Design of intelligent apartment security measurement and control system based on ARM

Looking at the current status of campus security, it is not optimistic for both colleges and universities and primary and secondary schools. The theft of students' belongings in school dormitories and fires caused by students' improper use of electrical appliances are "big problems" in college management. With the adjustment and development of sensor technology, network technology, control technology and communication technology, it is possible to modernize and dynamically manage student apartments, improve the living safety of student apartments, control safety accidents to a minimum, and relieve the worries of students and schools. This paper follows the principles of reliability, independence, safety, linkage, scalability, practicality and economy to design an ARM-based intelligent security measurement and control system for student apartments. The system consists of two parts: the acquisition terminal and the remote centralized control terminal. The two communicate serially through the RS232 bus, which can realize remote control and multi-terminal network synchronous control. It not only has the functions of human body detection, smoke detection, sound and light alarm, keyboard password alarm, and recording of valuables in and out of the dormitory, but also has the characteristics of simple circuit design, high reliability, strong pertinence, friendly human-computer interaction and low cost.

1. System composition and basic principles

This system consists of multiple dormitory monitoring stations and a building management station, as shown in Figure 1. The dormitory monitoring station is installed in the part of the dormitory that needs to be protected, and completes the reliable detection of various parameters (such as human pyroelectric infrared signals, fire smoke concentration) before various disasters occur in the undetected area of ​​the dormitory, and transmits them to the building management station through the RS232 bus. The building management station is located in the duty area. In order to facilitate query and storage functions, it is implemented using a PC. The information displayed on the PC monitors each dormitory so that the alarm can be issued in time and the administrator can be notified to take corresponding measures.

Figure 1 System diagram

The dormitory monitoring station consists of various detectors, microprocessors, sound and light alarms, displays and interface circuits, and its block diagram is shown in Figure 2. Human body detectors are used to monitor illegal human intrusion and personnel entry and exit information; infrared detectors and smoke sensors are used to collect fire scene information; magnetic sensors are used to monitor the movement of valuables. Its workflow is as follows: the microprocessor processes and saves the information provided by the data acquisition module according to the pre-set program, and at the same time, the theft and fire situations are realized with sound and light alarms, and sent to the remote PC management terminal through the RS232 interface.

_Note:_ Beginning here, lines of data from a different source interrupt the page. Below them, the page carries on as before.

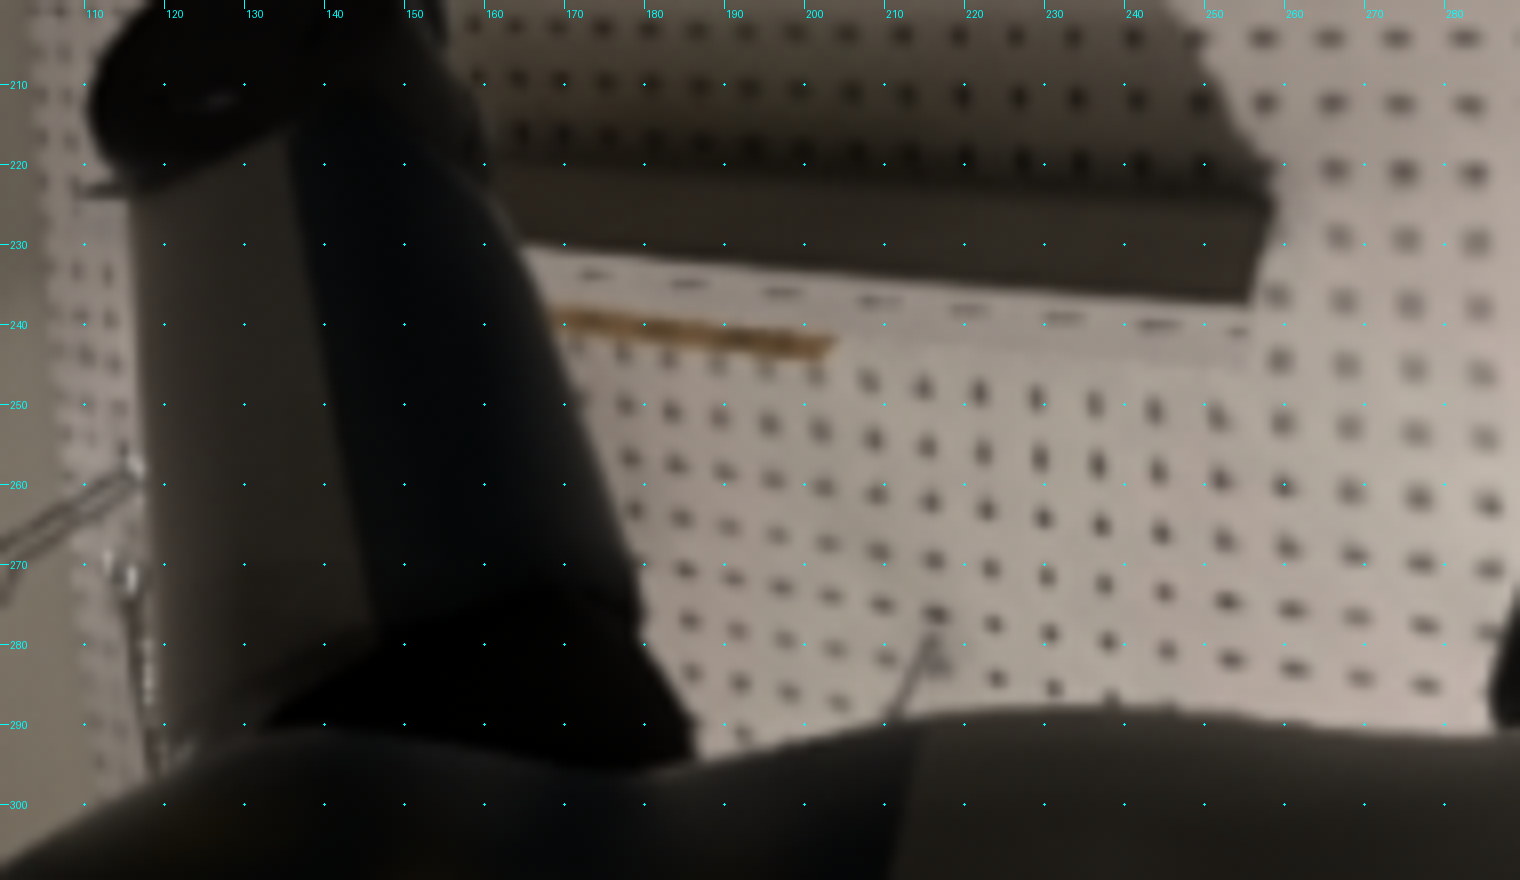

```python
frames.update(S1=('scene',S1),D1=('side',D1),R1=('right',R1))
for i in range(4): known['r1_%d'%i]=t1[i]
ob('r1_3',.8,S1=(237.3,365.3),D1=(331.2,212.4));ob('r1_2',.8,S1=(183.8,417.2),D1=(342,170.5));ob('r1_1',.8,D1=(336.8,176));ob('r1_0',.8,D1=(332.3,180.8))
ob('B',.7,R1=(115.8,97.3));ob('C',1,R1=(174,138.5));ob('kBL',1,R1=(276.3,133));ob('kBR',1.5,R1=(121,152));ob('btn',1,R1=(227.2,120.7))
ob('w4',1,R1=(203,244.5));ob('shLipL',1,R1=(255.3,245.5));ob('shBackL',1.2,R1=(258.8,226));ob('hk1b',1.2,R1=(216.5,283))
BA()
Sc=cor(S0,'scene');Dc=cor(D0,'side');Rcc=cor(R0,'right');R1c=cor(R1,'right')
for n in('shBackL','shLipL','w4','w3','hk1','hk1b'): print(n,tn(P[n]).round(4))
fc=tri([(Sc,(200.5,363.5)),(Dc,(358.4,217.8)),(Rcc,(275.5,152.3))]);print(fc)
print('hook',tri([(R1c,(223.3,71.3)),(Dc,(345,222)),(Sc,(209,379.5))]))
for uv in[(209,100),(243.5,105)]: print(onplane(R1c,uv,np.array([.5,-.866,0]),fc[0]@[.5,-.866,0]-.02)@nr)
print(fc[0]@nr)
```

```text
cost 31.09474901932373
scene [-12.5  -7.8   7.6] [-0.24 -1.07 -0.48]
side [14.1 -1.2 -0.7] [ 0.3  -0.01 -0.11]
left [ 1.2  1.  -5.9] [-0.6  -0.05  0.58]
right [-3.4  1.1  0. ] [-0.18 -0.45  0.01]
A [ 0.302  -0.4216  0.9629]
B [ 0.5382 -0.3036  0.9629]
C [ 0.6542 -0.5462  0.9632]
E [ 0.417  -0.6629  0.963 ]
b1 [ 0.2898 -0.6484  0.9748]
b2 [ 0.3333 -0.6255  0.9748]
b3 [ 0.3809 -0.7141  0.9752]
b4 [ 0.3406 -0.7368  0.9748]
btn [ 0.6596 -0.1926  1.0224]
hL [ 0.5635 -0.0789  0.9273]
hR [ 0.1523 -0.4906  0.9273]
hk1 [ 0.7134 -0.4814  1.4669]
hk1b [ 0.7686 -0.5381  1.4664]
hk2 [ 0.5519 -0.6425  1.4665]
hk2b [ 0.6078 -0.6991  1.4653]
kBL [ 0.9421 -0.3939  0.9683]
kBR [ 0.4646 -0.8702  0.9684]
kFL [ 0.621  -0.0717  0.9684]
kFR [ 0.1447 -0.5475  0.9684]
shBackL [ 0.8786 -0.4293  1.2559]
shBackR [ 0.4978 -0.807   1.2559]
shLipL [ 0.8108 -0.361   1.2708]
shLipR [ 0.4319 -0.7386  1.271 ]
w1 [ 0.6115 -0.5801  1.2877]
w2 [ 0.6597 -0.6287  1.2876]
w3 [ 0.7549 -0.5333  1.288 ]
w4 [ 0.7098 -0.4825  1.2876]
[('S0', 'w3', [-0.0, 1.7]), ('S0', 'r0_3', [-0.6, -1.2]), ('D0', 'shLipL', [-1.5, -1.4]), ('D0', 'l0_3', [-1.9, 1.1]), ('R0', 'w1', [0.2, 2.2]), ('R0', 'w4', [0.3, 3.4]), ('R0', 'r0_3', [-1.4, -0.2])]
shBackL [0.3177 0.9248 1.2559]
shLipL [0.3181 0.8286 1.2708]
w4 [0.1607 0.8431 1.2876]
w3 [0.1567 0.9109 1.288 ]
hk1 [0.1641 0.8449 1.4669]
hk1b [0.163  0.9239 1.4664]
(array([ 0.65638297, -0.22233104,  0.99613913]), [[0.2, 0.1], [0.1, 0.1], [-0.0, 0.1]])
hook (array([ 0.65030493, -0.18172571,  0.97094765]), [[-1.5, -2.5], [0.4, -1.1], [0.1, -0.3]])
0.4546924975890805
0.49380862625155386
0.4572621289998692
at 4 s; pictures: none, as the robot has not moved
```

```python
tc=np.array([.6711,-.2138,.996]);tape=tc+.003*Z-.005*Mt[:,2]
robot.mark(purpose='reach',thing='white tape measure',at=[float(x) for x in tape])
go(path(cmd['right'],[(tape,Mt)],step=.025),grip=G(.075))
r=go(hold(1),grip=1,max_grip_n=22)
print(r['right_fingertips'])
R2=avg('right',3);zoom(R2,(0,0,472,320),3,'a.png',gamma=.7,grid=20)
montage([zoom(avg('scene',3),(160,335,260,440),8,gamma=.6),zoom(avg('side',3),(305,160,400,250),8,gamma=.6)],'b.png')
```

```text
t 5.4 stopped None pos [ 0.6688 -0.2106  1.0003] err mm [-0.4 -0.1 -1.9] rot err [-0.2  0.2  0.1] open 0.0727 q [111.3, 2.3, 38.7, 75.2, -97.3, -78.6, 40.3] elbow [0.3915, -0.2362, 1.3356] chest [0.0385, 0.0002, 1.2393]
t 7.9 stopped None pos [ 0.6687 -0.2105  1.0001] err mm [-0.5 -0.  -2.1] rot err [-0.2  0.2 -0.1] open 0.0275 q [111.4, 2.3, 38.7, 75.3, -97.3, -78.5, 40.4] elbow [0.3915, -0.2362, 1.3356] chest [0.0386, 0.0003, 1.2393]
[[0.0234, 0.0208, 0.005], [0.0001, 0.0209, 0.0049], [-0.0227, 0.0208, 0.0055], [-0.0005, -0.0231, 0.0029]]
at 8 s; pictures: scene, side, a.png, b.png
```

The building management station consists of a main control computer, communication interface chip, monitoring management software, laying bus and power supply. Its operation process is as follows: the building management station monitors the situation of the dormitory monitoring station through the information displayed by the main control computer, saves and processes the alarm information when the dormitory monitoring station sends it, and notifies the administrator to take necessary measures.

Figure 2 Overall block diagram of dormitory monitoring station

2 Hardware Circuit Design

Since the functions of the building management station are mainly realized by the monitoring management software, the circuit design of the system is mainly the circuit design of the dormitory monitoring station.

Main control module: This system uses the ARM-based Easyarm LM3S1138 as the main control module chip to process and save the information sent by the data acquisition module. Easyarm LM3S1138[5] has 32-bit code instructions, 32-bit address bus, 34 interrupt sources, a total of 64 KB single-cycle Flash, 16 KB single-cycle SRAM, 32-bit address width, two synchronous serial ports (SSI), 3 fully programmable serial ports, ADC and multiple GPIO. It has rich internal resources. Its high-performance 32-bit computing power can easily control the entire system. At the same time, its low power consumption and low cost are in line with the application environment. In particular, its rich interrupt sources provide great convenience for receiving data from the collector.

Infrared detection module: It uses E18-D80NK infrared obstacle avoidance sensor. The module consists of two sensor devices, the infrared barrier outside the south gate and the infrared barrier inside the gate, arranged side by side.

When someone enters, the device outside the door is first covered and detects the signal, and transmits a low-level signal to the main control chip. The switch inside the door is then covered and detects the signal, and transmits a low-level signal to the main control chip. When the level signals of the sensors on both sides of the door disappear, it means that the terminal has detected that someone has entered. If someone leaves the room, the principle is the opposite. [page]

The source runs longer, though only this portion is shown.